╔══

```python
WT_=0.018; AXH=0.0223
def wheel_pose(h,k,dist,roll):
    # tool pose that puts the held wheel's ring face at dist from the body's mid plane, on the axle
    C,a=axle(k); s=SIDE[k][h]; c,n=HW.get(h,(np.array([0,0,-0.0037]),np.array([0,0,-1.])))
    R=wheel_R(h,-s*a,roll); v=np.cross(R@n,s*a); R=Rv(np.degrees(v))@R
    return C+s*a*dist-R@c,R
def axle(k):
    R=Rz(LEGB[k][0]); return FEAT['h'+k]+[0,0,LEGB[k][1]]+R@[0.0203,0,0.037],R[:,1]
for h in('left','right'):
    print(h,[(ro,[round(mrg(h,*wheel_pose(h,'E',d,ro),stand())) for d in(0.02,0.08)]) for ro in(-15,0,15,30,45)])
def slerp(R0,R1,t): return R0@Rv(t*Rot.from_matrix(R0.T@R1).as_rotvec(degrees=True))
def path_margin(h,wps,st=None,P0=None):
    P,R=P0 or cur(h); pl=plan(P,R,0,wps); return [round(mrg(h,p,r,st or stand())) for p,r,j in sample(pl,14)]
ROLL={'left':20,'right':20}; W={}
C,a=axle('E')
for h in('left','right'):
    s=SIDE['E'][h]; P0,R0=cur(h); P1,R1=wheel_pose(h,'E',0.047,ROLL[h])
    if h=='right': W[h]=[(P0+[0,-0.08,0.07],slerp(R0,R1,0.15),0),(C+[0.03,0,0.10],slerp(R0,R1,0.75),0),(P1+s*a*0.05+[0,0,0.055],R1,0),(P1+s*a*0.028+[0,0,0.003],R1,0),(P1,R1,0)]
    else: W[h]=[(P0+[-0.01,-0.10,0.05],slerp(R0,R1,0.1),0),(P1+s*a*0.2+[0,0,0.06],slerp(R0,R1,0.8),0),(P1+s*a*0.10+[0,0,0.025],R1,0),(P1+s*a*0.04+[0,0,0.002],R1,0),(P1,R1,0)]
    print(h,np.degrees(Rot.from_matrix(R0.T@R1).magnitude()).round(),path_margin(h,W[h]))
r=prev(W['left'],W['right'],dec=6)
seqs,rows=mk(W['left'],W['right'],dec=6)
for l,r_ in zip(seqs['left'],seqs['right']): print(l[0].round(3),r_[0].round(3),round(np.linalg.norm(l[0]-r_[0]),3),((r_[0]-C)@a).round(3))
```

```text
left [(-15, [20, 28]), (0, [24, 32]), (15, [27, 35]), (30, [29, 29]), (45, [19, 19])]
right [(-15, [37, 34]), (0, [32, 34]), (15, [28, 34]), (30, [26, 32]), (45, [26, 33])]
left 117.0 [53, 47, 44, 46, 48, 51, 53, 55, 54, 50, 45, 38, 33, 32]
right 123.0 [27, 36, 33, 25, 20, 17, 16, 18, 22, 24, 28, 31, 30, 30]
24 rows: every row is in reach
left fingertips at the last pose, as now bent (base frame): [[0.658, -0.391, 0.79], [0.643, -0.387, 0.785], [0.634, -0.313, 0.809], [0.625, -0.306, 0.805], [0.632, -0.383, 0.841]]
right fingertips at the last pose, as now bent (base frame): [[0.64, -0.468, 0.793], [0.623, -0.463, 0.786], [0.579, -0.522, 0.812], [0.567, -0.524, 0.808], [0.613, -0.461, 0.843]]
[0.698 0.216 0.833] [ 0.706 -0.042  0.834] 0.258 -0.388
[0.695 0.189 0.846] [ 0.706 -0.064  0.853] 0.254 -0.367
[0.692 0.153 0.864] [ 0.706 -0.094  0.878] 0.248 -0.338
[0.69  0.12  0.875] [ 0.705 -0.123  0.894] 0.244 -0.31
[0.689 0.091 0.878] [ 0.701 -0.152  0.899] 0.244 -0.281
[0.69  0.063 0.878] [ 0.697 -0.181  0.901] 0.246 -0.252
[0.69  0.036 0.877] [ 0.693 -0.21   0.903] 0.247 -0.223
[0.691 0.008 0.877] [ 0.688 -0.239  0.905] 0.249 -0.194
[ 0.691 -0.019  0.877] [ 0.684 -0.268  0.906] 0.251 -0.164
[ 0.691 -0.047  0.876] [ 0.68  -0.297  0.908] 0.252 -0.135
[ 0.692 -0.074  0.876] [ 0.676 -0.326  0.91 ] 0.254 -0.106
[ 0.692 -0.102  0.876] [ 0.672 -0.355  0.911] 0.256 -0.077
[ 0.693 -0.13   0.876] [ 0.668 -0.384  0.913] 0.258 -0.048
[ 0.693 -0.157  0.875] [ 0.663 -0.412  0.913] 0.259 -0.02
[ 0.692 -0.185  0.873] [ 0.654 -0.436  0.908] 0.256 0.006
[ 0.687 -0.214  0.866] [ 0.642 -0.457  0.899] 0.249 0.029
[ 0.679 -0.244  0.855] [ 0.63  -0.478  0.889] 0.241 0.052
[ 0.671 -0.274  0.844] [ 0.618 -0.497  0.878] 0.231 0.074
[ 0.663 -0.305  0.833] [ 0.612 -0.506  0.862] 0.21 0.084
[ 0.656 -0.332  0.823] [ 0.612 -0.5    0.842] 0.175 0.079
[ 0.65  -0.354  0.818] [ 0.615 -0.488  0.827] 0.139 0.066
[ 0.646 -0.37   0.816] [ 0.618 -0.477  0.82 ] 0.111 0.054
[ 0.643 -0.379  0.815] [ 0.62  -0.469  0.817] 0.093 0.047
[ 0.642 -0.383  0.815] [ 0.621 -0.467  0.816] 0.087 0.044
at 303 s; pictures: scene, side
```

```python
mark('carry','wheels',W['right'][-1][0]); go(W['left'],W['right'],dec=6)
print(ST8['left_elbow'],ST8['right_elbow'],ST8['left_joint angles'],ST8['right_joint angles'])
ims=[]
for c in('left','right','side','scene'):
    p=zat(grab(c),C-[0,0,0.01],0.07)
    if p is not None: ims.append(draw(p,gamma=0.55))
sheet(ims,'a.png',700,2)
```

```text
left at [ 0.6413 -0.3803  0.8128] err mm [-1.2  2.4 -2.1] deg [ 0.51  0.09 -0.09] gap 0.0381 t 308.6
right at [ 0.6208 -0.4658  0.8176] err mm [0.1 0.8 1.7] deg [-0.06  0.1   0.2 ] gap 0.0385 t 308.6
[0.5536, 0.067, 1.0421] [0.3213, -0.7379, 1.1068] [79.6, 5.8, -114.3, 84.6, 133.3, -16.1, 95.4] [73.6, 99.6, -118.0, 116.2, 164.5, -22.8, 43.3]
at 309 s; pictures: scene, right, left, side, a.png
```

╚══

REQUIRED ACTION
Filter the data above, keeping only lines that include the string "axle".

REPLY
    # tool pose that puts the held wheel's ring face at dist from the body's mid plane, on the axle
    C,a=axle(k); s=SIDE[k][h]; c,n=HW.get(h,(np.array([0,0,-0.0037]),np.array([0,0,-1.])))
def axle(k):
C,a=axle('E')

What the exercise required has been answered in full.